Lawsuit Allege Warning Over 2008 Cash Call by Goldman and Deloitte was Rejected by RBS




Lawsuit Allege Warning Over 2008 Cash Call by Goldman and Deloitte was Rejected by RBS
Senior advisers at Royal Bank of Scotland were still discussing whether its financial figures were potentially misleading for investors, court documents allege just hours before the bank launched a massive cash call in 2008 to shore up its capital.
 
According to the "particulars of claim" filed by lawyers acting for shareholders now suing the bank, adviser Goldman Sachs, auditor Deloitte and a lawyer for RBS exchanged emails discussing the writedowns on troubled assets that RBS was about to publish late into the night.
 
According to the particulars of claim, Goldman Sachs and Deloitte feared that some figures in the prospectus for the RBS cash call were vulnerable to misinterpretation. The claimants' filings allege that investors might conclude RBS's ability to withstand losses was stronger than it actually was, the advisers thought, claimed Reuters.
 
As the bank sought to raise 12 billion pounds ($15 billion), according to court documents, the late-night emails were part of a series of warnings from outside advisers that were rejected by senior RBS executives.
 
Allegations that it misled the investors were denied by RBS. The valuation figures were reasonable and composed to help the bank decide an appropriate size for its cash call, not to guide investors on losses on the bank's assets, lawyers reportedly said in court.
 
RBS, Goldman Sachs and Deloitte all declined to comment.
 
Thousands of RBS's investors who bought shares in the 2008 cash call and lost most of their money when the bank nearly collapsed a few months later were the ones who had filed a 4-billion-pound lawsuit and the allegations are part of that lawsuit.

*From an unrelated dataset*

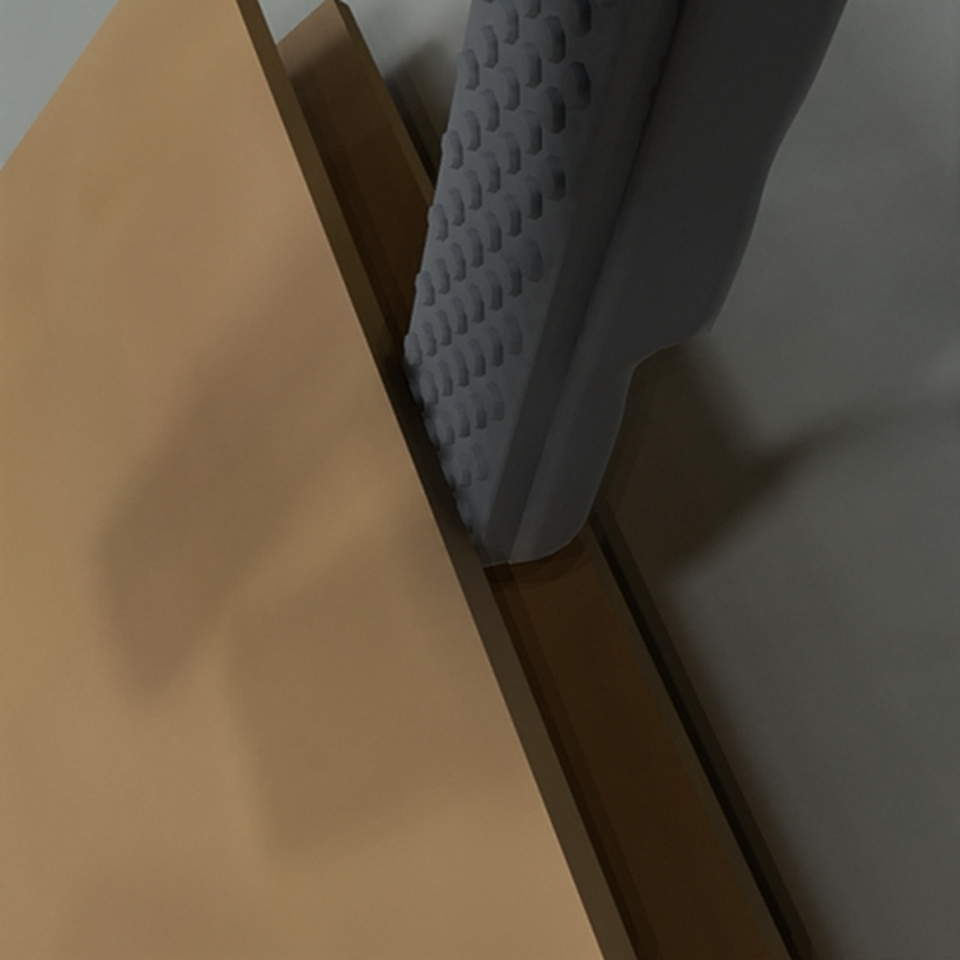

With a bailout that ended up costing 45.5 billion pounds, RBS had to be rescued by the UK government. British taxpayers still own more than 70 percent of the bank.
 
Alleging RBS did not give a proper picture of its finances at the time of the cash call, the investors are suing for compensation.
 
An accurate record of its finances to investors must be disclosed by a business publishing a prospectus to raise capital under English law. It can be found liable for damages if it fails to do so.
 
An estimate in the April 2008 prospectus that described writedowns "in 2008" was questioned by RBS advisers and lawyers, claimants allege. The particulars of claim allege that rather than just the first four months of the year, the estimate could be misconstrued as a forecast of writedowns for the whole of 2008, the advisers said. The estimate appeared in a table of credit market exposures.
 
"In 2008" implied "there will be nothing more in the next 8 months, Steve Almond, the Deloitte partner responsible for the firm's involvement in RBS's capital raising, told senior RBS executives in an email dated April 21. According to the particulars of claim, this is the hope but cannot be controlled".
 
The executives would break accounting rules if it published the table and the the bank had not estimated full-year losses, Almond warned in the e-mail. Almond wrote in the email: "The writedowns reflect assumed exit prices in current markets - not provisions for the rest of the year," according to the claimants' documents.